В это время в другой башне Александр сидел за письменным столом. Перед ним лежало приложение «Таймс», посвященное образованию, и стопка полученных по почте анкет для соискателей работы. Анкета соискателя – не билет в другой мир или другую жизнь. Но и не экзаменационный лист. Она утешительно безлика, обыкновенна, словно опросники психологов или переписчиков населения. Александр мог перечислить свои заслуги и убеждения для лондонского и манчестерского представительства Би-би-си, а мог для допотопной школы или современного педучилища с упором на театральное искусство – воображать эти учреждения или мечтать о них от него вовсе не требовалось. Он сознавал, конечно, что глупо принимать решения касательно будущего, пока над пьесой, говоря словами Кроу, в последний раз не опустился занавес. От этого анкеты и вовсе казались безобидными бумажками. Тут по прихоти похмелья ему мучительно вспомнились события прошлой ночи и утра. Александр болезненно поморщился и придвинул к себе анкету Би-би-си. «Уэддерберн, – написал он, – Александр Майлз Майкл». Какая звучная и даже воинственная череда имен для такого нерешительного человека, – часто думал Александр. Вот и теперь он подивился этой несуразице, вписывая в крошечные рамочки дату рождения, названия школы и вуза, имена родителей, национальность и публикации. Он отступал сейчас перед лицом настоящего, защищаясь пером, своим единственным оружием. Он надеялся, что это лишь стратегический отход, а вовсе не бегство. Возможно, тут, как в фехтовании, хватило бы просто шага в сторону. Ему не нужно было отсылать анкеты, пока хватит лишь возможности в любую минуту их отослать.
Постепенно он задумался о собственных эротических странностях и конфузах. Александр полагал, что его пристрастия свойственны большему числу мужчин, чем готовы это признать. Он любил негу воображаемую. Любил вообразить связь с женщиной из плоти и крови и нешуточной страстью воспылать к женщине воображаемой.
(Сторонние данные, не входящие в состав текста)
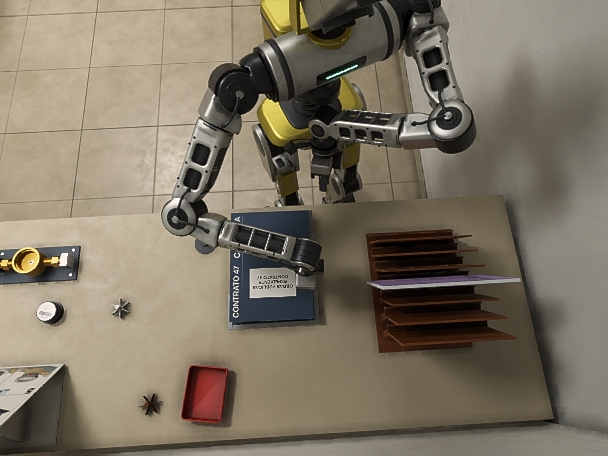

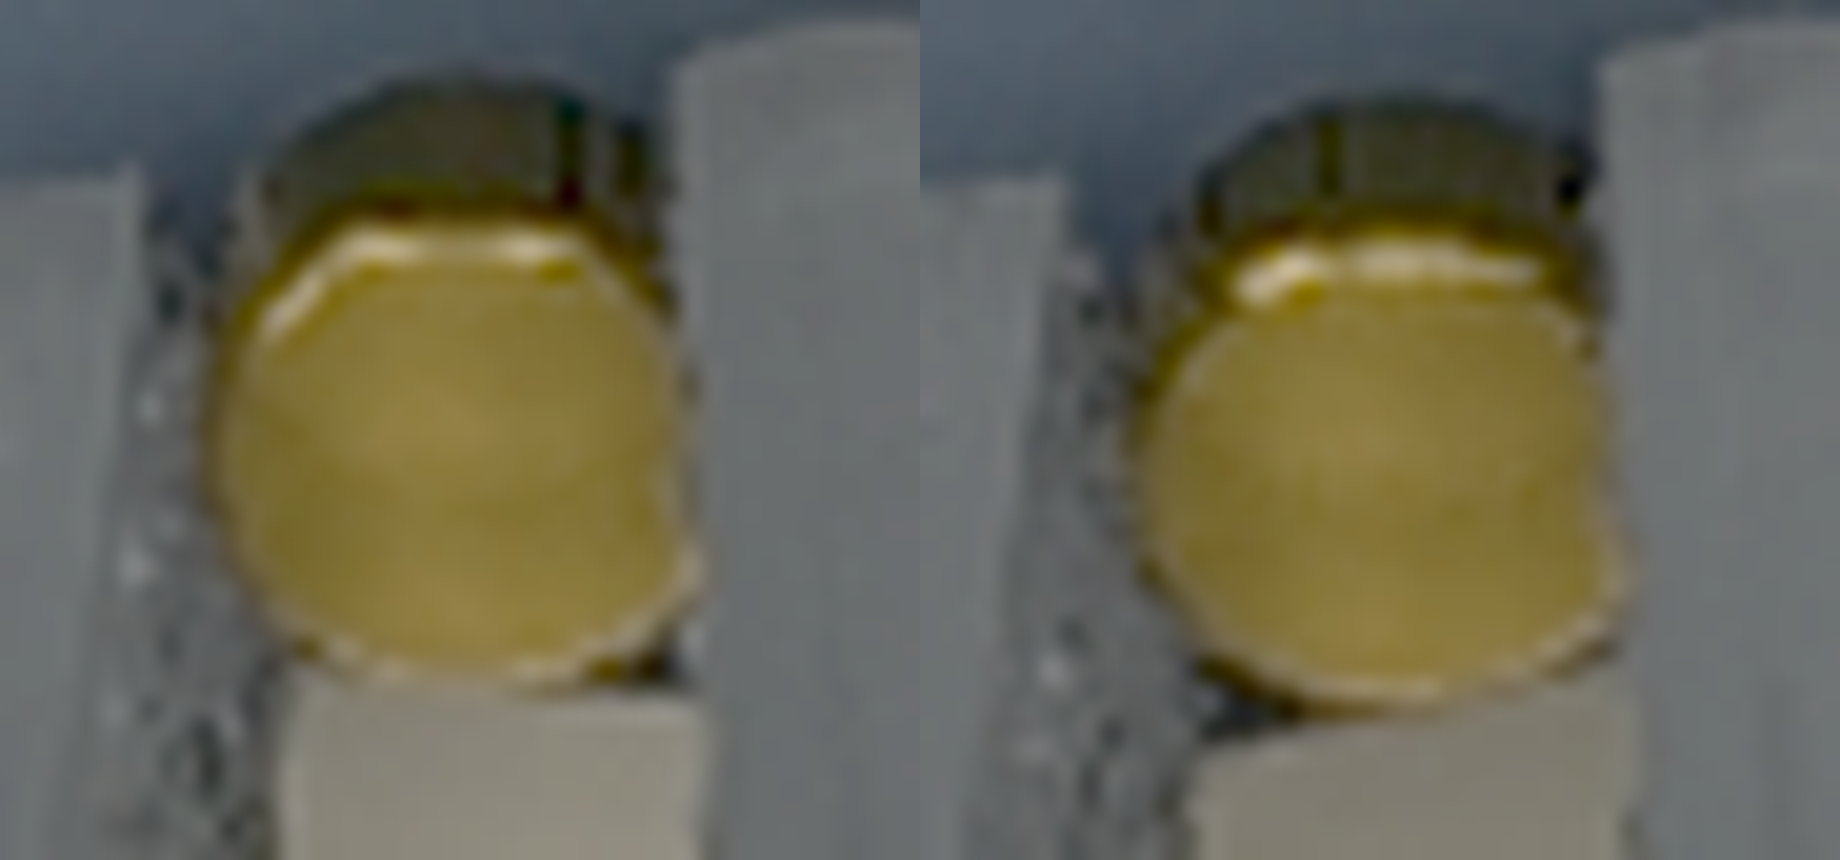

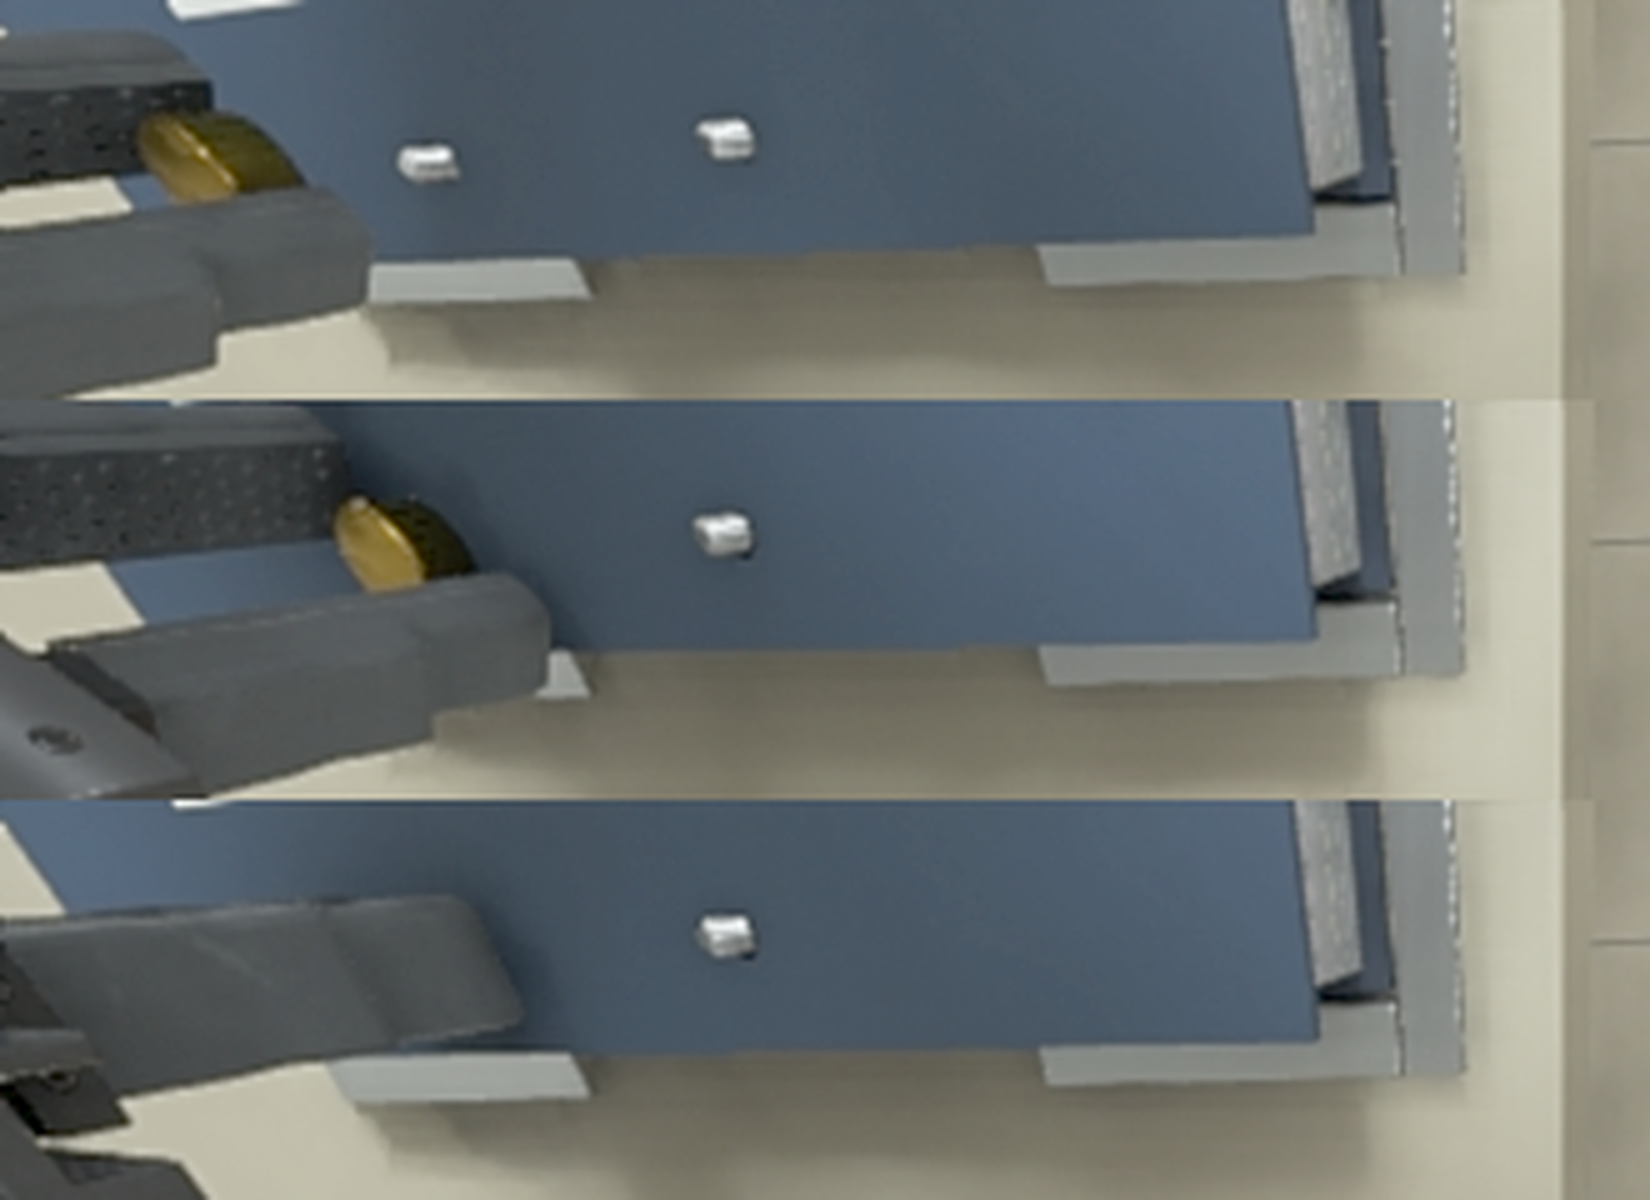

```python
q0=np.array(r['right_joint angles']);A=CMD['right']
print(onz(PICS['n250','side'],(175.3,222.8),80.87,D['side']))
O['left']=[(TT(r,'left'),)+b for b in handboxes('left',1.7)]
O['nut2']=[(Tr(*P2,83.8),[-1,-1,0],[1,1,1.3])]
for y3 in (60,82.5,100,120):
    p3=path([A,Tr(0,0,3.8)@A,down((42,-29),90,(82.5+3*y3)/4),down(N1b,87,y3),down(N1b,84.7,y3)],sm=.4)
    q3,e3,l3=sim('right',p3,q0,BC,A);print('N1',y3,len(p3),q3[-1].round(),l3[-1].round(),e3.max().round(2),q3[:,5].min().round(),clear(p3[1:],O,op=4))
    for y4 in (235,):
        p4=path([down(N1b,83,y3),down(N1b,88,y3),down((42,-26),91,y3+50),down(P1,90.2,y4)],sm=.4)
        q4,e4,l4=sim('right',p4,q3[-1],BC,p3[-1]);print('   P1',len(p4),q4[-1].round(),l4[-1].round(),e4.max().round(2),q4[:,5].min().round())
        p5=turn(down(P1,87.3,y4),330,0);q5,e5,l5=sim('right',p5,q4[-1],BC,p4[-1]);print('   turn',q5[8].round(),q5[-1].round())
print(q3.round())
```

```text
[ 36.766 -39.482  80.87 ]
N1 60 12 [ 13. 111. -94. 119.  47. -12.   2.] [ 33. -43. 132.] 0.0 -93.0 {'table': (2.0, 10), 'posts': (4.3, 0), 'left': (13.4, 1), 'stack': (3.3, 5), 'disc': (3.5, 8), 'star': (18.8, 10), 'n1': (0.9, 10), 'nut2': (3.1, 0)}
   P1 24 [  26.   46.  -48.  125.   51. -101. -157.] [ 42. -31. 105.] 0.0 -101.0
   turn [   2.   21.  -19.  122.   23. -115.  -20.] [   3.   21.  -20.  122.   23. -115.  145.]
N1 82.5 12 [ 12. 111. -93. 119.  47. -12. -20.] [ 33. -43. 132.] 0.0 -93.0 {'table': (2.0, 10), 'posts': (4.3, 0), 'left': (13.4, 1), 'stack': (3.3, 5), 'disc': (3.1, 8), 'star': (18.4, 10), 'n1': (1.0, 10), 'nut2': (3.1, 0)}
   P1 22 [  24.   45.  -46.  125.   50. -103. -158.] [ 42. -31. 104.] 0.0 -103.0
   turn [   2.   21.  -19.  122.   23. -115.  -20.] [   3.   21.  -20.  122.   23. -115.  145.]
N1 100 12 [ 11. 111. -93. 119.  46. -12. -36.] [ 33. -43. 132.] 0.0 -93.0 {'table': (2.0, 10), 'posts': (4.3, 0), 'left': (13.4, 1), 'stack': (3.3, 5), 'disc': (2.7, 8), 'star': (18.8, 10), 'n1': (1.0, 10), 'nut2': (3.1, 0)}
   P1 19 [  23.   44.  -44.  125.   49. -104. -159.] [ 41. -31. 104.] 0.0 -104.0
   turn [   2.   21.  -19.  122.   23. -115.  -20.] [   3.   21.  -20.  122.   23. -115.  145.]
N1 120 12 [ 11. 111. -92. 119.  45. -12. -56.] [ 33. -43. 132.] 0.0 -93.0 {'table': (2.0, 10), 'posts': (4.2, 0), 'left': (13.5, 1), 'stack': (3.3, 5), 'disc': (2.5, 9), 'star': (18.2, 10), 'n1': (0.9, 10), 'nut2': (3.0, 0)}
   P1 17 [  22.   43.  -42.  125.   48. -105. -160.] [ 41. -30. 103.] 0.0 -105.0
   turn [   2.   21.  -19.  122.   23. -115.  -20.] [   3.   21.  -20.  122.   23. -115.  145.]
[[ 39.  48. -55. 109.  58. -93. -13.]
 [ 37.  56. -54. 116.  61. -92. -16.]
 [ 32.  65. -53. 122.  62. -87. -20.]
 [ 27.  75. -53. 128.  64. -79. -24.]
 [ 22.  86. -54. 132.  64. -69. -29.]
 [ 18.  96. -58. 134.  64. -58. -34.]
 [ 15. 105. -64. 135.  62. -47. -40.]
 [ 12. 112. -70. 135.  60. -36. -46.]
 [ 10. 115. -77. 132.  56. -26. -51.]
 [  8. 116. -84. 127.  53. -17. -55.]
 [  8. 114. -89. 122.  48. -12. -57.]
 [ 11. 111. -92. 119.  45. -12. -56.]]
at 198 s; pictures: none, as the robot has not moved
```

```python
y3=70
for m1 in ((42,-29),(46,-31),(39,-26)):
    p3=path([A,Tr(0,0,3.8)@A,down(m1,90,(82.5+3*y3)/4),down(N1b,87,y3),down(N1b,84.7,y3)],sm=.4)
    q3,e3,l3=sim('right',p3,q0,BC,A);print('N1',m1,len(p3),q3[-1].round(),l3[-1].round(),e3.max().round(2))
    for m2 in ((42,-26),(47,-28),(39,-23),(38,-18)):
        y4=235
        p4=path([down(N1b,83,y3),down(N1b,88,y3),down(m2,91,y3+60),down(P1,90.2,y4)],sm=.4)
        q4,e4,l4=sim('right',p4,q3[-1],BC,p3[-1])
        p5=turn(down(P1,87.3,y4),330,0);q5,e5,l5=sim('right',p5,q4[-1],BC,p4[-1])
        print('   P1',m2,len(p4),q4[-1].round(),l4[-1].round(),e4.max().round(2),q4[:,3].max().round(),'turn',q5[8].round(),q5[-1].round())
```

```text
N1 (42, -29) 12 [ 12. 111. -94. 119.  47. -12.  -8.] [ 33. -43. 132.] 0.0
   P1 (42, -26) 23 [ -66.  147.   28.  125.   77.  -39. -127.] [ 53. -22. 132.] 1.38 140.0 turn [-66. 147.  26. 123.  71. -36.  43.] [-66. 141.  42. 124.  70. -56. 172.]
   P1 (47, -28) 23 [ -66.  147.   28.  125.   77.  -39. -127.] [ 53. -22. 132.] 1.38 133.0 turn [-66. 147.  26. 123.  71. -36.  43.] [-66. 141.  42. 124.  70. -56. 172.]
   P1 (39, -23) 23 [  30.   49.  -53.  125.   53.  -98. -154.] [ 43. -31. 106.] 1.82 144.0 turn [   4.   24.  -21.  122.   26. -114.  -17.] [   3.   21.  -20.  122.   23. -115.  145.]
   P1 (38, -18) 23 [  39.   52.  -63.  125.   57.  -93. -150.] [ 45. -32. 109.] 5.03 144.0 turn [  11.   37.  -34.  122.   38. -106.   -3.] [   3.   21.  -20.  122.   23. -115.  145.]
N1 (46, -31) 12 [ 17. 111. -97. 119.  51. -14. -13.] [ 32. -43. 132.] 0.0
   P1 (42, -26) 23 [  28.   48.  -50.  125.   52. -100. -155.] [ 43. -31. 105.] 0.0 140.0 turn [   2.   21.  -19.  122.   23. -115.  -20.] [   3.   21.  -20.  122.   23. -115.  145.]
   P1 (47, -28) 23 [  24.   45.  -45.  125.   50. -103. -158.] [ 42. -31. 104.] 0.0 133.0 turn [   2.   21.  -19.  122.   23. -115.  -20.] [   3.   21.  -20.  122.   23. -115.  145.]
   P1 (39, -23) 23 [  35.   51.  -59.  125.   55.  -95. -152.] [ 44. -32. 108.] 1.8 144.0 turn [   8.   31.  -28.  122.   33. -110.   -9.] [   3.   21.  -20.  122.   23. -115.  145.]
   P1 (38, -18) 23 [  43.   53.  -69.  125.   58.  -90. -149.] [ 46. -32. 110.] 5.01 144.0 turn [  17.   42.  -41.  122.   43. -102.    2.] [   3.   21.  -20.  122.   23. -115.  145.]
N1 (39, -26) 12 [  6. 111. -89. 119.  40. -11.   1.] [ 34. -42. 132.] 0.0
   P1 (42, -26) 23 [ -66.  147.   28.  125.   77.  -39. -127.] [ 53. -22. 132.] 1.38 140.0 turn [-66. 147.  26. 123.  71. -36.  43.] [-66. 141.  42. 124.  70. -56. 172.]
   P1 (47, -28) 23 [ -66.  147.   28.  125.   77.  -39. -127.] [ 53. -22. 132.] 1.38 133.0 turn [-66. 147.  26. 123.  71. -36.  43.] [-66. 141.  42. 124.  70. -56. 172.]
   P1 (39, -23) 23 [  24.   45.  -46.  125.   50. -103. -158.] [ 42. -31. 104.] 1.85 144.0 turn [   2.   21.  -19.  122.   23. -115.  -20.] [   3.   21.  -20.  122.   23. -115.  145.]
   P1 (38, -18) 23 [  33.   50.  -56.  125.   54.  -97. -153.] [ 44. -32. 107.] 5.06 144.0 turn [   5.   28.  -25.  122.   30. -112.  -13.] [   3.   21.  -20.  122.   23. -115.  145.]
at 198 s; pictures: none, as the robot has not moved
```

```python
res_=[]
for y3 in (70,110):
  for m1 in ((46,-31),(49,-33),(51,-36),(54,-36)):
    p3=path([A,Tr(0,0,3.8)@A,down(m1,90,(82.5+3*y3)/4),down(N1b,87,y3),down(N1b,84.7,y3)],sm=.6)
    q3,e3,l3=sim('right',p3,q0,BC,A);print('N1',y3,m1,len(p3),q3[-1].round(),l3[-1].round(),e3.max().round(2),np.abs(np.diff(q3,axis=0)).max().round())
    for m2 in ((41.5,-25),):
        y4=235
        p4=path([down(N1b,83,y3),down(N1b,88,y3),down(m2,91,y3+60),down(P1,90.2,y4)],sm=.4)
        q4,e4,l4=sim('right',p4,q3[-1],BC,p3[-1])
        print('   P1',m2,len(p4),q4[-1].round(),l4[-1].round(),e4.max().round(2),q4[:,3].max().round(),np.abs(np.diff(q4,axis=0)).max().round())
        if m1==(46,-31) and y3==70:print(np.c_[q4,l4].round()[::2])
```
И конечно, любил он свое сладостное одиночество и никому не позволил бы вторгнуться в него. Но было и нечто более странное, если не сказать странное чрезмерно: Александр любил страх. Не темный, не жестокий: никогда не мечтались ему вспоротая плоть, каблуки, пронзающие кожу, или пляшущий кнут. Даже развивая привычные свои фантазии, не мог он вообразить, каково было бы желать подобного. Но предчувствие, пробежавшее по хребту, приподнявшиеся волоски на коже, видение панического бега по колючим кустам средь хлещущей листвы, обоняние и зрение, мгновенно обостренные промельком настоящего страха, – это он любил, этого он искал снова и снова. Унижение и стыд не доставляли ему удовольствия, и потому все его связи были мимолетны. Лишь почувствовав унижение или стыд (а это случалось всегда), Александр обрывал их. Сильней всего бередили его чувственность сердитые страстные женщины в минуту гнева. Никогда, даже маленьким мальчиком, не видел он ничего странного в китсовской фразе о госпоже, которая «поэта гневом пышно одарит». Это темное наслаждение казалось ему вполне естественным.
Так оно и шло, пока он не полюбил Дженни, которая набросилась на него с руганью и даже сбила с ног в трюме под сценой, где они ставили «Она не должна быть сожжена». Он обретал привычную негу, ублаготворяя ее гнев, претворяя его жар в жар любовный. Он и до сих пор боялся Дженни, но вчера, сплоховав и услышав от нее нежные слова утешения, понял вдруг, что боится теперь не гнева ее, а любви, не безудержности ее, а Томаса с его бутылочками, провинциального дома-тюрьмы. С Фредерикой же у него случилось нечто обратное. Поначалу ее влюбленность казалась ему стыдной и унизительной – детской глупостью, за которой, однако, маячили удушающие семейные радости и Биллов провинциальный кодекс поведения.